Labor displacement will proceed even to automatic factories. The magic of remote control will be commonplace. Humanity’s most versatile servant will be the electron tube.... the heterogeneity of material culture will mean specialists and languages that only specialists can understand...
He thought that technological progress (and abundant natural resources) would give us a higher standard of living (it did) and poverty and hunger would be eliminated (it didn't) - thereby taking away forces of revolution (we are too apathetic for revolution).

He was more on target with the sociology he saw and knew would continue:

The role of government is bound to grow. Technicians and special interest groups will leave only a shell of democracy. The family cannot be destroyed but will be less stable in the early years of married life, divorce being greater than now. The lives of women will be more like those of men, spent more outside the home.

How would you place scientist and inventor Michael Pupin's prediction in our current political landscape?
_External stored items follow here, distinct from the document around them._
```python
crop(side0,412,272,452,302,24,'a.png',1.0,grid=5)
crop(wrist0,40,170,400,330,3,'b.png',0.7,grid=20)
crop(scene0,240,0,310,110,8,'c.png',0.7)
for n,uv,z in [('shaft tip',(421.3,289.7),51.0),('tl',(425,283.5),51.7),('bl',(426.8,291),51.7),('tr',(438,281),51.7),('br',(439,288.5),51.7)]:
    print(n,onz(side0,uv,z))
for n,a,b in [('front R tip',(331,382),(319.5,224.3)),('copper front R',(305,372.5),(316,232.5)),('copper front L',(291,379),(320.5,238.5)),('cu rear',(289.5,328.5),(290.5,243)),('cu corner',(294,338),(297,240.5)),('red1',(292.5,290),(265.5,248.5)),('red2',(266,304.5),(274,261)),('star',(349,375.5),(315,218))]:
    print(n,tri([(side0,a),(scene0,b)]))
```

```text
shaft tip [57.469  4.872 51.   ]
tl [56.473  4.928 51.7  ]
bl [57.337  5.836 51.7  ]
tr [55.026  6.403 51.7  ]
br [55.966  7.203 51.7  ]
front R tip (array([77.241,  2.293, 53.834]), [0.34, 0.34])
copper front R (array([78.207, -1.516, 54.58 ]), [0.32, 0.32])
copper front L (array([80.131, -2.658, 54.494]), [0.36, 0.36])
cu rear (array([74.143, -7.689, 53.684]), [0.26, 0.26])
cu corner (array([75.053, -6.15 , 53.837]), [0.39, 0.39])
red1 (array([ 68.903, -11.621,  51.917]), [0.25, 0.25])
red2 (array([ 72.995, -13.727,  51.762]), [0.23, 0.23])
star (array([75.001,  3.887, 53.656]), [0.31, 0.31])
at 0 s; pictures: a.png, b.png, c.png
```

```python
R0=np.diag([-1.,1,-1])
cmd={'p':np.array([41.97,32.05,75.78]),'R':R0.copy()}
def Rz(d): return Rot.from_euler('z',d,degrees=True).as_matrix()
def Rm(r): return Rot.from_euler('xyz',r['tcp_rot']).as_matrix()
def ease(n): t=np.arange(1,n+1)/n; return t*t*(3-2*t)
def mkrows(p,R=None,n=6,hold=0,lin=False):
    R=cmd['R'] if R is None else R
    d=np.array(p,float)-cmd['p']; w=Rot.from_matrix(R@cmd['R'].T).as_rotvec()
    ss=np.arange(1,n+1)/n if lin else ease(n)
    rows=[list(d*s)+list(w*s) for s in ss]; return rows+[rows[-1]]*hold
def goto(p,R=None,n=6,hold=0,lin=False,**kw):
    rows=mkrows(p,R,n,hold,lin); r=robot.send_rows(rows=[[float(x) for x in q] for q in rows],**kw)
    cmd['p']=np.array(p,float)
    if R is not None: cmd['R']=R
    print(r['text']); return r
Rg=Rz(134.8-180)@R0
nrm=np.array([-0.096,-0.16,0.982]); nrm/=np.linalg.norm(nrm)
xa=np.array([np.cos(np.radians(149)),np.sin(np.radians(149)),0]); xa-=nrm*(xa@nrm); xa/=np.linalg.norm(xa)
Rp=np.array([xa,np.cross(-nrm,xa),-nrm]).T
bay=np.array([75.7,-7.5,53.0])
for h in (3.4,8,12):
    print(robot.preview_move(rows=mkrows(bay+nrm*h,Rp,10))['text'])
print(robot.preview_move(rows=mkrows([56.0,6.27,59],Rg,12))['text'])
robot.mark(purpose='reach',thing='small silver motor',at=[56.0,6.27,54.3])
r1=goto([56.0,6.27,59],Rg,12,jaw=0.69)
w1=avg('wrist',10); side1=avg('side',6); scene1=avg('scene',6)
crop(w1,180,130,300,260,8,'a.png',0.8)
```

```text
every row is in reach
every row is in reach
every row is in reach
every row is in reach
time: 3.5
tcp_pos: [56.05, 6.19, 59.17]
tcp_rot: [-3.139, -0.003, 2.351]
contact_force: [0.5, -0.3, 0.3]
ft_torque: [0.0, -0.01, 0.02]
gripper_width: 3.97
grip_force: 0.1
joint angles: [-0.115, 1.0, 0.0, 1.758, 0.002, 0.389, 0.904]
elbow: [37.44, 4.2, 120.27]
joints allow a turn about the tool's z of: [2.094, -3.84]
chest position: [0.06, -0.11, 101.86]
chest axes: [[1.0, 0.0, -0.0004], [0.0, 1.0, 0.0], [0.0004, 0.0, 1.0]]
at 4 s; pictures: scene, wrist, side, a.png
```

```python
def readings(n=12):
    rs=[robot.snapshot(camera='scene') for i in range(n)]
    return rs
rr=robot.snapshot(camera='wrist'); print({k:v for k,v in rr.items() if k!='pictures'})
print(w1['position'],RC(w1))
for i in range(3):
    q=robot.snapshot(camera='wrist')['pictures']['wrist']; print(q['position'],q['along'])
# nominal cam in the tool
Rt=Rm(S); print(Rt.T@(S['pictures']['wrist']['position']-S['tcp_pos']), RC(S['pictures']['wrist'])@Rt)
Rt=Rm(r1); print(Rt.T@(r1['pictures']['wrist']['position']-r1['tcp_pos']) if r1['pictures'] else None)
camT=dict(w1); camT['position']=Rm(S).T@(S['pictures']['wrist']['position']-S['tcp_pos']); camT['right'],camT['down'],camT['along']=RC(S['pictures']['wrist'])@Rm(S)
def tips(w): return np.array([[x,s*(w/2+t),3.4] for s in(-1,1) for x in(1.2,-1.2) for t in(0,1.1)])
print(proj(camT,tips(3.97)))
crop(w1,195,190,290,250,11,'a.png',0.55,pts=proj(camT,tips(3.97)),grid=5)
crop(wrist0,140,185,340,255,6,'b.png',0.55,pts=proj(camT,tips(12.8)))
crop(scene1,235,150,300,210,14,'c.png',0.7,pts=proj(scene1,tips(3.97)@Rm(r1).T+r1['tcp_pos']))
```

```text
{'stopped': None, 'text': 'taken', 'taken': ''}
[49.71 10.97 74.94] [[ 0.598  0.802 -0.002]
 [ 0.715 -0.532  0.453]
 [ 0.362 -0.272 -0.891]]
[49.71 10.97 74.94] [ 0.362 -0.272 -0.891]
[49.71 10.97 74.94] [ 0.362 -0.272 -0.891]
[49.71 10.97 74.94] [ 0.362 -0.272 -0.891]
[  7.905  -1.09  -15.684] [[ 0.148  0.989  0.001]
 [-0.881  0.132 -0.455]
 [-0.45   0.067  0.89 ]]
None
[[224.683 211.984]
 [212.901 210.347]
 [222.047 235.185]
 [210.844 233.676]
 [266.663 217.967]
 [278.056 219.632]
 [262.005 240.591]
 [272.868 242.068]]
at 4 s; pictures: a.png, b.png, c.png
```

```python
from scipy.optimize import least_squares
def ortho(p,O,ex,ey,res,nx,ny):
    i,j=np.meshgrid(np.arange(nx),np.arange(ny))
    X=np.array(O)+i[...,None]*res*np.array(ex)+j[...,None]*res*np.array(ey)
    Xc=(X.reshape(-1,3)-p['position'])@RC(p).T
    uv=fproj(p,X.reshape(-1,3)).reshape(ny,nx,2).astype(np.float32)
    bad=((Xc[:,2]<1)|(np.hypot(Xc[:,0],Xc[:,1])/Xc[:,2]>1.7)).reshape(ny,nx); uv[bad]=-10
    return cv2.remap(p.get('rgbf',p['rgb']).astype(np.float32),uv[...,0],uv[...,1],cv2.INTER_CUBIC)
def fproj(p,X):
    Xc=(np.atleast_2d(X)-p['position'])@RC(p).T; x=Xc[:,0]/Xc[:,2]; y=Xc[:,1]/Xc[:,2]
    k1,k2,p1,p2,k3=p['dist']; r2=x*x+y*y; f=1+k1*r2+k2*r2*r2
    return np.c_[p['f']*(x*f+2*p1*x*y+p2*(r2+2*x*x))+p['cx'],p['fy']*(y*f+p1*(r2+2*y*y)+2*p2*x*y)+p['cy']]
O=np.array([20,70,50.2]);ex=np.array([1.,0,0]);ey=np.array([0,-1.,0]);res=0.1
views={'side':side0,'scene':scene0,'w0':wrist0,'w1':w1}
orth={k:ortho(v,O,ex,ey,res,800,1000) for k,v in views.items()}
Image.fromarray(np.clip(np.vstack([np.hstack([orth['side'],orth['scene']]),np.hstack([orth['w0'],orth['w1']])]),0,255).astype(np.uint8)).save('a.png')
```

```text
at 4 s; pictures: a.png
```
Its power for creating wealth was never equaled in human history. But it lacks the wisdom of distributing equitably the wealth which it creates. One can safely prophesy that during the next eighty years this civilization will correct this deficiency by creating an industrial democracy which will guarantee to the worker an equitable share in the wealth produced by his work.

The NPR blogger notes on this last prediction that income equality did increase for some decades after the prediction, but since the 1970s, the gap between rich and poor has grown.